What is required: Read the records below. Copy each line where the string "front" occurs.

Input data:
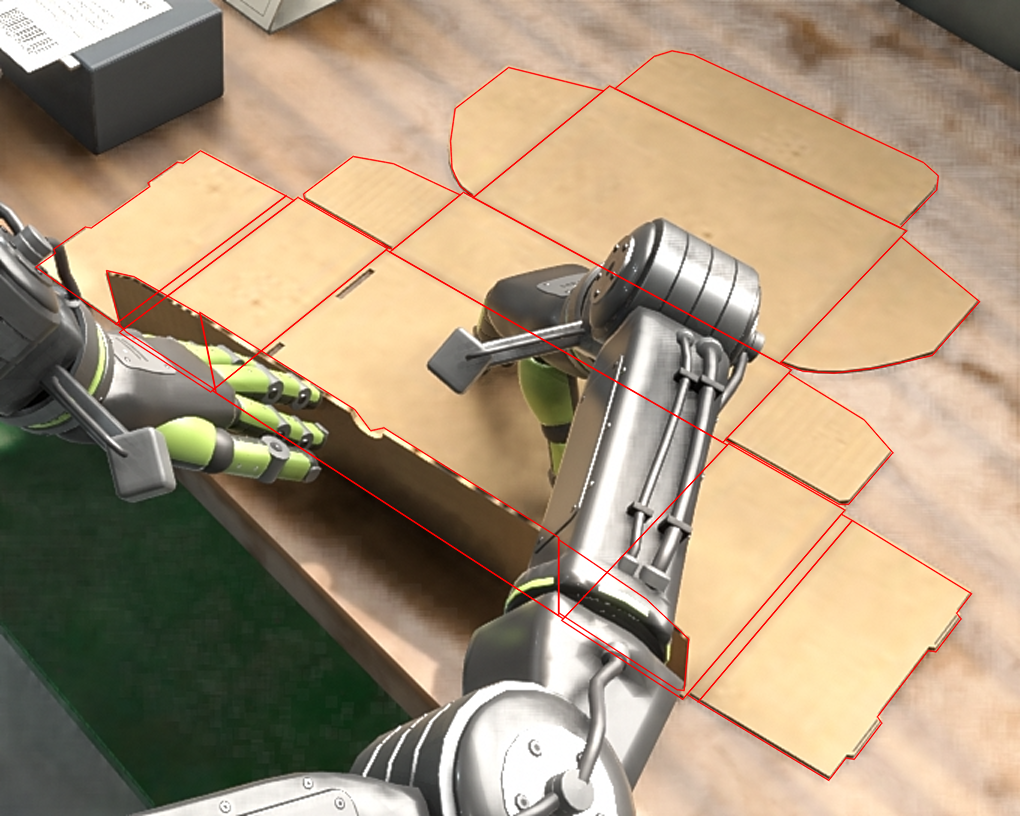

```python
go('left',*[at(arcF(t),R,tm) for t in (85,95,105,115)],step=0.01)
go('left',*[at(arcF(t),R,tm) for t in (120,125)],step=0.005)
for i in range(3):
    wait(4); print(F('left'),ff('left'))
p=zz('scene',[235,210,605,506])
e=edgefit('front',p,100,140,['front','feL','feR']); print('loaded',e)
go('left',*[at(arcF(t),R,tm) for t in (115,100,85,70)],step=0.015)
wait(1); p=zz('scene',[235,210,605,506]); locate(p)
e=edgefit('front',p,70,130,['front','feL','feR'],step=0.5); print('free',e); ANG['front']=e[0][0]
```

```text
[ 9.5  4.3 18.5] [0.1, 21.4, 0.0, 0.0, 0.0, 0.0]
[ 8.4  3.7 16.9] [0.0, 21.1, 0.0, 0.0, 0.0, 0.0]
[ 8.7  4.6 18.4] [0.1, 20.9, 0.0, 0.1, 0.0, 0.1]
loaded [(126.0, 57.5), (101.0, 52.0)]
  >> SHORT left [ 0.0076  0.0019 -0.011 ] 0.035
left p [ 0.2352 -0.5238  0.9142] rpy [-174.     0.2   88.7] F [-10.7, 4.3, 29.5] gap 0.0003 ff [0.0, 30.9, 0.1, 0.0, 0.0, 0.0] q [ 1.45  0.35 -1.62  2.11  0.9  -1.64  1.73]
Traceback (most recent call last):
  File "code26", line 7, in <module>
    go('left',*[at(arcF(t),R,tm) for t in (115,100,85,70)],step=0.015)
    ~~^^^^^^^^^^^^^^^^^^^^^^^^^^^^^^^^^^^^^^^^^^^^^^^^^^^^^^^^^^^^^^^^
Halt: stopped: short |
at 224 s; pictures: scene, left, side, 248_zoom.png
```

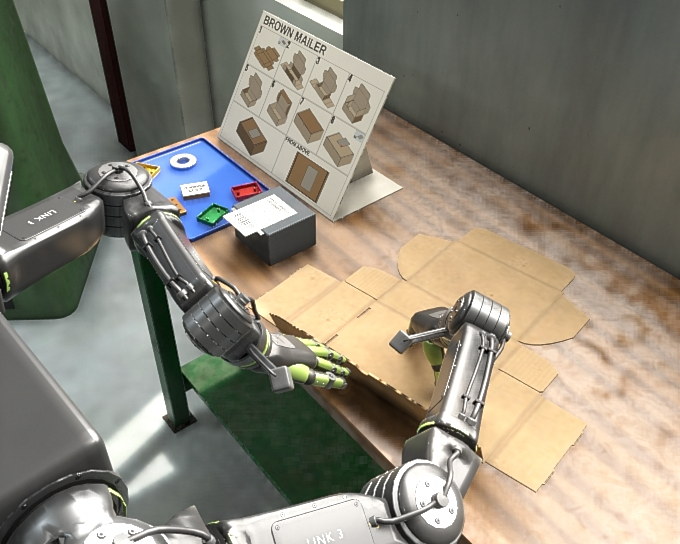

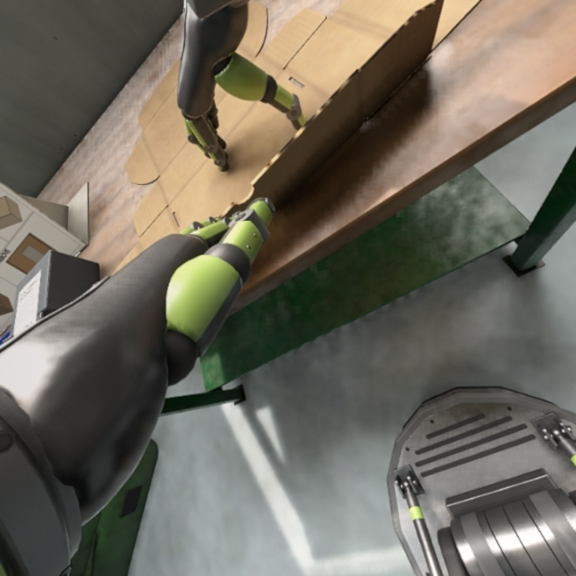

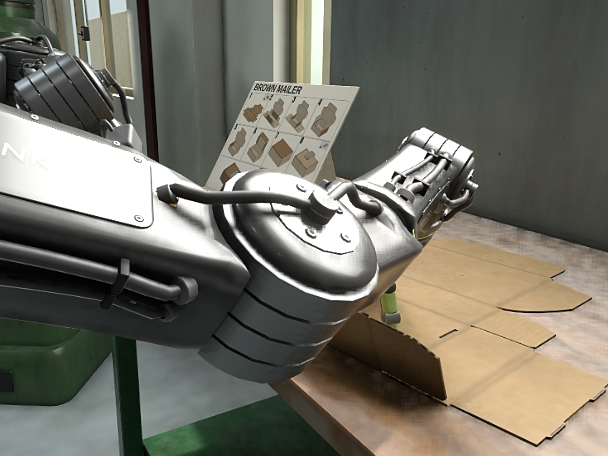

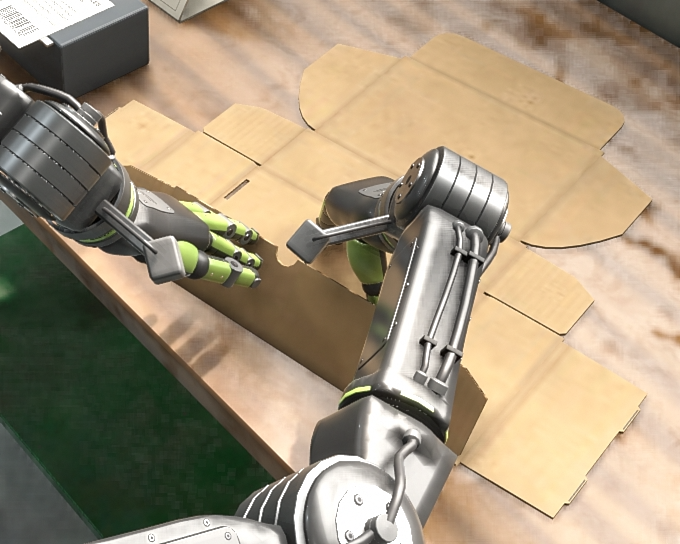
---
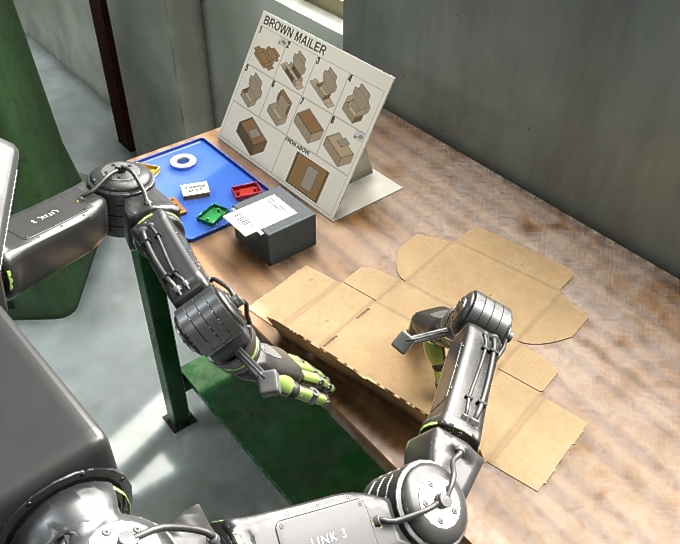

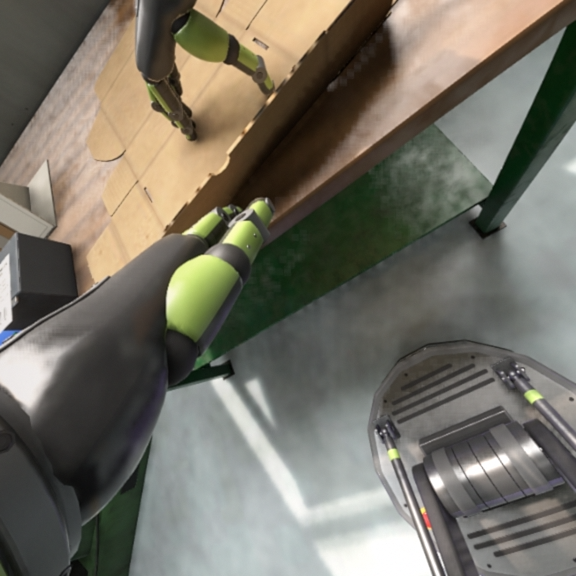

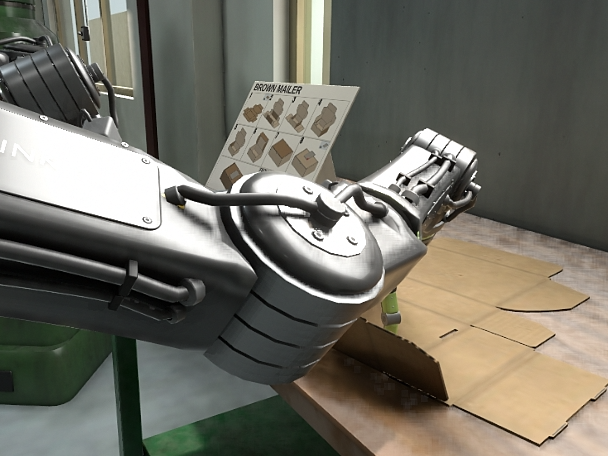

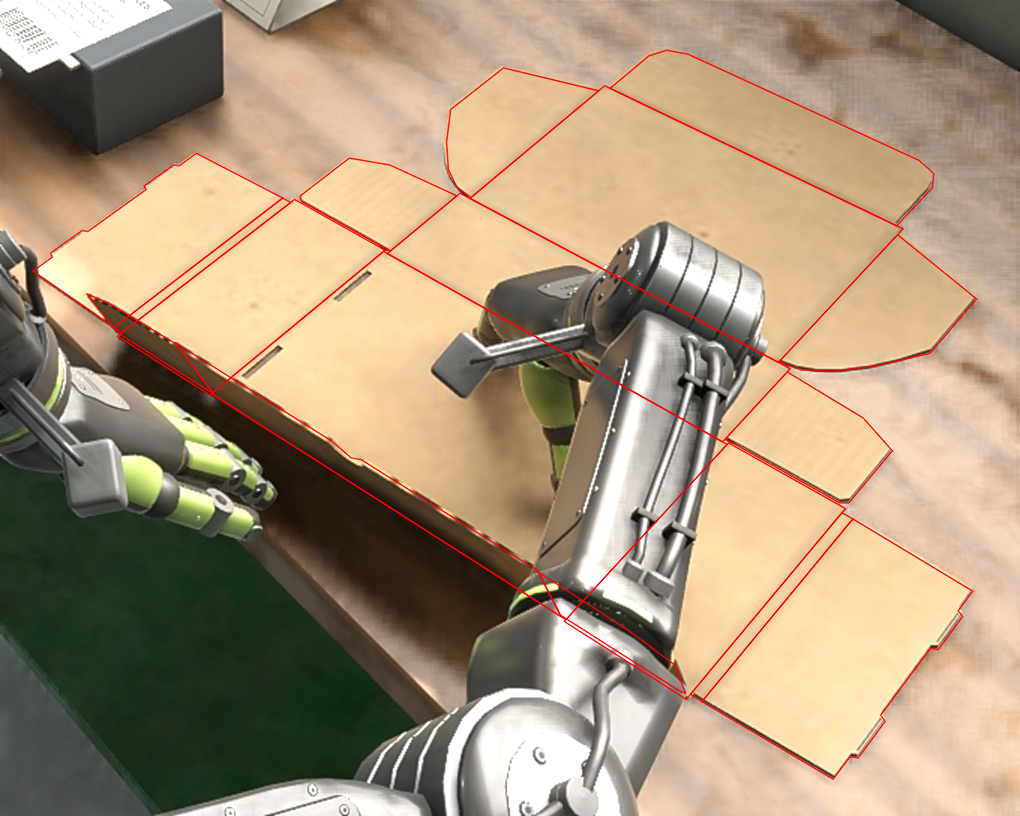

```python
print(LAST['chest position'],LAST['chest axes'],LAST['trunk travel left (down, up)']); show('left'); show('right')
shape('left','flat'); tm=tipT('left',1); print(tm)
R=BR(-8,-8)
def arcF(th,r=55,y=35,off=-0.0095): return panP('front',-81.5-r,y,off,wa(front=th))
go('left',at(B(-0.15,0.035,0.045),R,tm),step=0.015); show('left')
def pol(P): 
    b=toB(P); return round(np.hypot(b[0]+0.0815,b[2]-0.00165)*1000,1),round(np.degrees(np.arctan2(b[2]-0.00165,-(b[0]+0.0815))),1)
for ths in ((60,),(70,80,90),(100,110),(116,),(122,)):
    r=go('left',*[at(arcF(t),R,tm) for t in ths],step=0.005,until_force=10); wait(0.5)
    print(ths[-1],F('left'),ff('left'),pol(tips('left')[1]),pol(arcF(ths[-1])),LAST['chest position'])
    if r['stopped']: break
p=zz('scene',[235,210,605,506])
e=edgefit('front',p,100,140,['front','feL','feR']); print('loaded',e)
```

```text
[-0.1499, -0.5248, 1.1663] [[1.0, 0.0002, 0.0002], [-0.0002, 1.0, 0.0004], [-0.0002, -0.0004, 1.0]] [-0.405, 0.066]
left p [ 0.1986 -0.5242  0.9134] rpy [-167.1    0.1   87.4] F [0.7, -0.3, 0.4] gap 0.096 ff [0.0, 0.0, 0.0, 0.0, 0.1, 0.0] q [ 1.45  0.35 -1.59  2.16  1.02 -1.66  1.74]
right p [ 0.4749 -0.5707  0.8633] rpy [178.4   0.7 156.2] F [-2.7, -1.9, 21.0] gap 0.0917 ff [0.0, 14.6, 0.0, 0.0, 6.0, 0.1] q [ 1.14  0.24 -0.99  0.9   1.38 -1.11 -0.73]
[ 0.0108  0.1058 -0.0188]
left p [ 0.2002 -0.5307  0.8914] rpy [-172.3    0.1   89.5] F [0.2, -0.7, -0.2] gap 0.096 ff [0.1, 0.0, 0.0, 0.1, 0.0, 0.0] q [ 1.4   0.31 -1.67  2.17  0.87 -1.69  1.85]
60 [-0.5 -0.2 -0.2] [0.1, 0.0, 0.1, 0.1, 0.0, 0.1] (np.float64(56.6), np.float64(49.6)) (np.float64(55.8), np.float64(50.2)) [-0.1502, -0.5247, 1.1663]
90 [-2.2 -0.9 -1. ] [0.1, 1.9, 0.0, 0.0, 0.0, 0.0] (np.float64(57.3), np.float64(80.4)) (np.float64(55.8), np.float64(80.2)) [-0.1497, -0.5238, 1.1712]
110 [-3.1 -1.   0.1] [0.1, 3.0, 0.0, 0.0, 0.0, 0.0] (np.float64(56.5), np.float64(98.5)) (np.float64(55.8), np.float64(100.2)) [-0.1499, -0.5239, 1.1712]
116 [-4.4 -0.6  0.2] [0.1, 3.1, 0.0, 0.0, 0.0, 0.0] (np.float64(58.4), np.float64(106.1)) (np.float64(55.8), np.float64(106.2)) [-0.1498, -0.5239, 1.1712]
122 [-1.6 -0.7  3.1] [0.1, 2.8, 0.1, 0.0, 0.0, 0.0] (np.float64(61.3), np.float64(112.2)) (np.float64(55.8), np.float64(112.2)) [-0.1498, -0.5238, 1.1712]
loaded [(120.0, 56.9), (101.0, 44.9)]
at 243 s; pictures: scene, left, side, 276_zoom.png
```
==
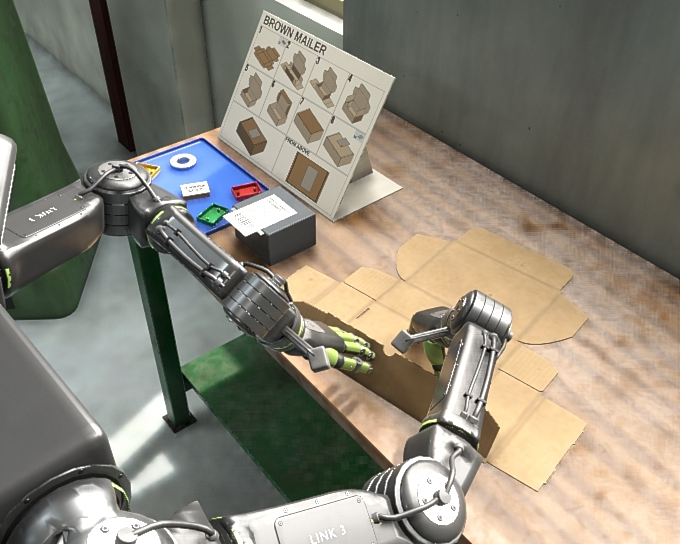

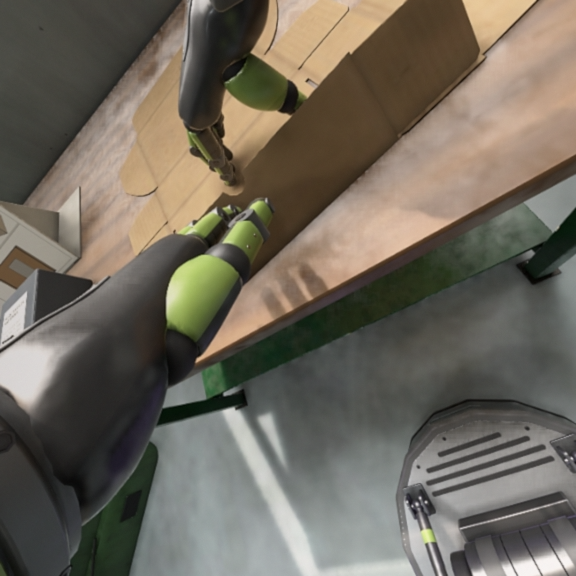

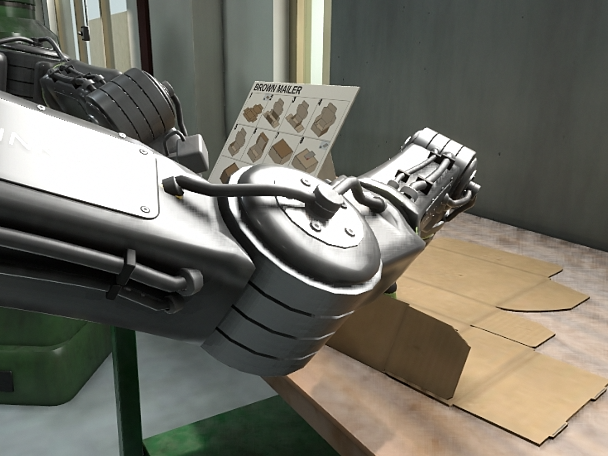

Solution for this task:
e=edgefit('front',p,100,140,['front','feL','feR']); print('loaded',e)
e=edgefit('front',p,70,130,['front','feL','feR'],step=0.5); print('free',e); ANG['front']=e[0][0]
def arcF(th,r=55,y=35,off=-0.0095): return panP('front',-81.5-r,y,off,wa(front=th))
e=edgefit('front',p,100,140,['front','feL','feR']); print('loaded',e)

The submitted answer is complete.